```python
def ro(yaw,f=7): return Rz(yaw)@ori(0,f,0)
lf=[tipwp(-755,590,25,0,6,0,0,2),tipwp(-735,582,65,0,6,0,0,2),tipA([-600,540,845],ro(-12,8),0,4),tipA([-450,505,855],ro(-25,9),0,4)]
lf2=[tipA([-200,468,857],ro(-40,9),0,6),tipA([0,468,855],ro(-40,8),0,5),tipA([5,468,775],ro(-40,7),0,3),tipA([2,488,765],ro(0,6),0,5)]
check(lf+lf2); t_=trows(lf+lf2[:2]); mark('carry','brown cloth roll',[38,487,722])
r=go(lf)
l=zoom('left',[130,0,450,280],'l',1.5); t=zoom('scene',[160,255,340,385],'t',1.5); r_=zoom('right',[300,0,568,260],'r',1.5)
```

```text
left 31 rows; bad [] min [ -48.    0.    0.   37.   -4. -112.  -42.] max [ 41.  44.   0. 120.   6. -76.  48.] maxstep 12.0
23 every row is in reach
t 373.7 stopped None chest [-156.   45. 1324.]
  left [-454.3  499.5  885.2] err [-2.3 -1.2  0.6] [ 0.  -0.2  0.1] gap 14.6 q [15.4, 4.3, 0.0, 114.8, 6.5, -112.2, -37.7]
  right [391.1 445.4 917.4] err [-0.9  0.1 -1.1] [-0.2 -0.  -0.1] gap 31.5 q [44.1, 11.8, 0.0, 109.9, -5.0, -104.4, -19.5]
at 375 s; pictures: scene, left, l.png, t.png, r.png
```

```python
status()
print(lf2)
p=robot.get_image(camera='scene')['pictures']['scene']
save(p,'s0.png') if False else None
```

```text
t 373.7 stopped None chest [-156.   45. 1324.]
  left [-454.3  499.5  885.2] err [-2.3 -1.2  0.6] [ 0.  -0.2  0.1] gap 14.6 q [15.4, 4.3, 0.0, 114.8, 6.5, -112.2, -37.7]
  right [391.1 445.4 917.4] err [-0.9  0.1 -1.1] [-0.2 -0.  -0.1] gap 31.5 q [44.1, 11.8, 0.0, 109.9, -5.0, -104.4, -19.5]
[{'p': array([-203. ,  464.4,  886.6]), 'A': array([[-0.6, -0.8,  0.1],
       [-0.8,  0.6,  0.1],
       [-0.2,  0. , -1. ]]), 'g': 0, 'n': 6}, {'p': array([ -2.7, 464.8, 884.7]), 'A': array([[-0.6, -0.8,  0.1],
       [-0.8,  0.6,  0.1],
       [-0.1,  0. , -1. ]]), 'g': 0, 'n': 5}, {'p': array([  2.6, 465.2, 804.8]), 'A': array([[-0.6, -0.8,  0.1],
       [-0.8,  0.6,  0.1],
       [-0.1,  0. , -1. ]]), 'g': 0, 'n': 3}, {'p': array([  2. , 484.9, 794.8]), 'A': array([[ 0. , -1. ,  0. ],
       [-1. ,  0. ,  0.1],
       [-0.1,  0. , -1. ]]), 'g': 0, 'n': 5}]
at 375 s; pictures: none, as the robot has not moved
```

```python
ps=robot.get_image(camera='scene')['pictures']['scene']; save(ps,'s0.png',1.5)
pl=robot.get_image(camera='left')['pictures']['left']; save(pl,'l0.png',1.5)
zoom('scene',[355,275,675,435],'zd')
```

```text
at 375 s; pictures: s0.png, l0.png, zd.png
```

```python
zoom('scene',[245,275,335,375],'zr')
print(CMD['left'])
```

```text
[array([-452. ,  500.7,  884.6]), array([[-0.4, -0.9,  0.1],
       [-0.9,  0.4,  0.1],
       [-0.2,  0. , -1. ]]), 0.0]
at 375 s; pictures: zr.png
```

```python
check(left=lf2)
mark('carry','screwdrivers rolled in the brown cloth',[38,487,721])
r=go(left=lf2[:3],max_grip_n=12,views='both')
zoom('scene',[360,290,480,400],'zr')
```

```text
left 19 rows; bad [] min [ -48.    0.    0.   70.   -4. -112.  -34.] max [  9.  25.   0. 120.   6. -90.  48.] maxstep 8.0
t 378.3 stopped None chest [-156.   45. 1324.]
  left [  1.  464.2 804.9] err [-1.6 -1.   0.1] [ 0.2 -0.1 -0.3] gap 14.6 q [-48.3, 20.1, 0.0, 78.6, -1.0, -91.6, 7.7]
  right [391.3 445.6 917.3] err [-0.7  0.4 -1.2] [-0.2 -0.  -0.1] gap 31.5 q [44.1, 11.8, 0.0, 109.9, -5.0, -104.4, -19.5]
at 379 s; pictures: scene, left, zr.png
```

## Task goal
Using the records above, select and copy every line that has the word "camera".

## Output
p=robot.get_image(camera='scene')['pictures']['scene']
ps=robot.get_image(camera='scene')['pictures']['scene']; save(ps,'s0.png',1.5)
pl=robot.get_image(camera='left')['pictures']['left']; save(pl,'l0.png',1.5)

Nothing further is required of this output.